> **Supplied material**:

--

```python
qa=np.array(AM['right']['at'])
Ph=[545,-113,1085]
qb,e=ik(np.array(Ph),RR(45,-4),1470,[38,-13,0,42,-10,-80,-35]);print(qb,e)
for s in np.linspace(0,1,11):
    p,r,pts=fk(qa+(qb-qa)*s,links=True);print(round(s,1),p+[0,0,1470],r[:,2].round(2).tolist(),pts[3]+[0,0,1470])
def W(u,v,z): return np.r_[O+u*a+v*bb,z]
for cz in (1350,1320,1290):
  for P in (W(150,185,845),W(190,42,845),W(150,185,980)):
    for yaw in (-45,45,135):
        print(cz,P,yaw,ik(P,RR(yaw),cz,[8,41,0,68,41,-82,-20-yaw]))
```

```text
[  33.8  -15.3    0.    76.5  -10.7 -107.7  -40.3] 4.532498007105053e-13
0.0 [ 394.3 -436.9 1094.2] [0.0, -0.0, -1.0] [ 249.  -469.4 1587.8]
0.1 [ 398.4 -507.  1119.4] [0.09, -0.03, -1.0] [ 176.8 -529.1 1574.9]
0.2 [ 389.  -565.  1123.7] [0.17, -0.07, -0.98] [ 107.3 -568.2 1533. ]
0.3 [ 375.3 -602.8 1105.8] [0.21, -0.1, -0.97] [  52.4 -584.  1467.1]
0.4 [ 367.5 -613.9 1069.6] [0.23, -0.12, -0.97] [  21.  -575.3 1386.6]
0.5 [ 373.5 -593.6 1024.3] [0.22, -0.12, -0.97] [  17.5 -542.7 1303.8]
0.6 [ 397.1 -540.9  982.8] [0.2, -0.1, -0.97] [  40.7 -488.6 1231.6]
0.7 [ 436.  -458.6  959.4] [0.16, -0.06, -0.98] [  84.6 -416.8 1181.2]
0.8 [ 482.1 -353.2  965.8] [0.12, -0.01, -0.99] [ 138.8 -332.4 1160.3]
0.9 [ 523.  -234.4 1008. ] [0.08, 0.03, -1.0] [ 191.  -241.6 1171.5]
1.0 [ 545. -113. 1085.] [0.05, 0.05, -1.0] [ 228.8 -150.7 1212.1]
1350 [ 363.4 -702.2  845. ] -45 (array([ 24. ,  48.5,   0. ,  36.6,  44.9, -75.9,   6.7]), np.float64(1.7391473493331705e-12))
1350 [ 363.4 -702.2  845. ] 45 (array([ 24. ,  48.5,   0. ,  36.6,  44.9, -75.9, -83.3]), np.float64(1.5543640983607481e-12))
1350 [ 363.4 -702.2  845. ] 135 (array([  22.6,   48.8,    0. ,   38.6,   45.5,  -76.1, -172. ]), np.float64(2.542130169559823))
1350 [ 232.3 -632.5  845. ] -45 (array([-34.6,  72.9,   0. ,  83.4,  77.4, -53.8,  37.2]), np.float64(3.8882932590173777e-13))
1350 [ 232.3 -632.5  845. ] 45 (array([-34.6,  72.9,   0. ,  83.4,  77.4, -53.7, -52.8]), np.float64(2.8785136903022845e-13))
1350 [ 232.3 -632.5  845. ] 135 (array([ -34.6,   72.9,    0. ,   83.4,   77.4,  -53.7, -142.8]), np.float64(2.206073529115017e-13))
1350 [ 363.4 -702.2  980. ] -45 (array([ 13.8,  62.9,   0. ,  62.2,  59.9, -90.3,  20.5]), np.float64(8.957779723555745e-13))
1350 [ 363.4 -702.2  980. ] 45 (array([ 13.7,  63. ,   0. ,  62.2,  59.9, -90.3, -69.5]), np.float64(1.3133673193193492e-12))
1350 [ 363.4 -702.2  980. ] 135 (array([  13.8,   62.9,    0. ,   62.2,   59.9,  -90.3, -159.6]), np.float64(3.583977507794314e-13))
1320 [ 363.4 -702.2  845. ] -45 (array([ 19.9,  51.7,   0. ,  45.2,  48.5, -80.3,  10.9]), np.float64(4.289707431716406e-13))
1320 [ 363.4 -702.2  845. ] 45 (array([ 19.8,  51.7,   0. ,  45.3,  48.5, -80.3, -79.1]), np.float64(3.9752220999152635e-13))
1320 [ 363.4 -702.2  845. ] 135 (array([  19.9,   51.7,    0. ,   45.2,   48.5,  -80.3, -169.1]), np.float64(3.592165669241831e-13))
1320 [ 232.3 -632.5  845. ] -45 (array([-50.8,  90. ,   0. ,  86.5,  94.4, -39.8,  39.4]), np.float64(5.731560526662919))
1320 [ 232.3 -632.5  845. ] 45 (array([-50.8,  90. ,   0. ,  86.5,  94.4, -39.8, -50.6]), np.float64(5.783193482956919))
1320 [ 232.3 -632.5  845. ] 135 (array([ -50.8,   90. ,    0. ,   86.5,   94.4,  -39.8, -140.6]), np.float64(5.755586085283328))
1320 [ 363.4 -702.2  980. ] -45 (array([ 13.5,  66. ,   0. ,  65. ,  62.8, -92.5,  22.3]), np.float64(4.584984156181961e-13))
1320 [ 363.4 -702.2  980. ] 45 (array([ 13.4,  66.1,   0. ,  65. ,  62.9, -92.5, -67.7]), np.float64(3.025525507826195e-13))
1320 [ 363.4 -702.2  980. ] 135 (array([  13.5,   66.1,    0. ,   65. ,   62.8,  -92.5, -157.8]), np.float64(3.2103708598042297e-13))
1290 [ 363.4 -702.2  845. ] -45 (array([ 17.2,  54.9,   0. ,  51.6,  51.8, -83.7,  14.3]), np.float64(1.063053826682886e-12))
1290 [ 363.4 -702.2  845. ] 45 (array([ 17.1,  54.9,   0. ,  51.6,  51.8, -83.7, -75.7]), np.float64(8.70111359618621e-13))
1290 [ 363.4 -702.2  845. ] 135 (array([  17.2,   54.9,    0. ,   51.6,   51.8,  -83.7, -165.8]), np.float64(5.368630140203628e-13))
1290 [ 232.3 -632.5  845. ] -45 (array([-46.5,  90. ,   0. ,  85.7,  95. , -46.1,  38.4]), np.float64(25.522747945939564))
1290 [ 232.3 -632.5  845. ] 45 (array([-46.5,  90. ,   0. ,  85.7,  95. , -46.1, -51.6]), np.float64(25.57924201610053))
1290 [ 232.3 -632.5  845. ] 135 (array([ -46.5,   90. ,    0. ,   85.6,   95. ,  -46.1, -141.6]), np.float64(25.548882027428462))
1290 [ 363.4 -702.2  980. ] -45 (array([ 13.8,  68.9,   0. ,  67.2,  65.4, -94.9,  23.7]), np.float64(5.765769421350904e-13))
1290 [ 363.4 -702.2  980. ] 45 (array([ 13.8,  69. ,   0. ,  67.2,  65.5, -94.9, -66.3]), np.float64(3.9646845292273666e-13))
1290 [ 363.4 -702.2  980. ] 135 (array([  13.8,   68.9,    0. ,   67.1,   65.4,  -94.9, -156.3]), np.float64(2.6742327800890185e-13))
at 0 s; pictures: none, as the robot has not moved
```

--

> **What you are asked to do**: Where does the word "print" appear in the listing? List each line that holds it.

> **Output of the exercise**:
qb,e=ik(np.array(Ph),RR(45,-4),1470,[38,-13,0,42,-10,-80,-35]);print(qb,e)
    p,r,pts=fk(qa+(qb-qa)*s,links=True);print(round(s,1),p+[0,0,1470],r[:,2].round(2).tolist(),pts[3]+[0,0,1470])
        print(cz,P,yaw,ik(P,RR(yaw),cz,[8,41,0,68,41,-82,-20-yaw]))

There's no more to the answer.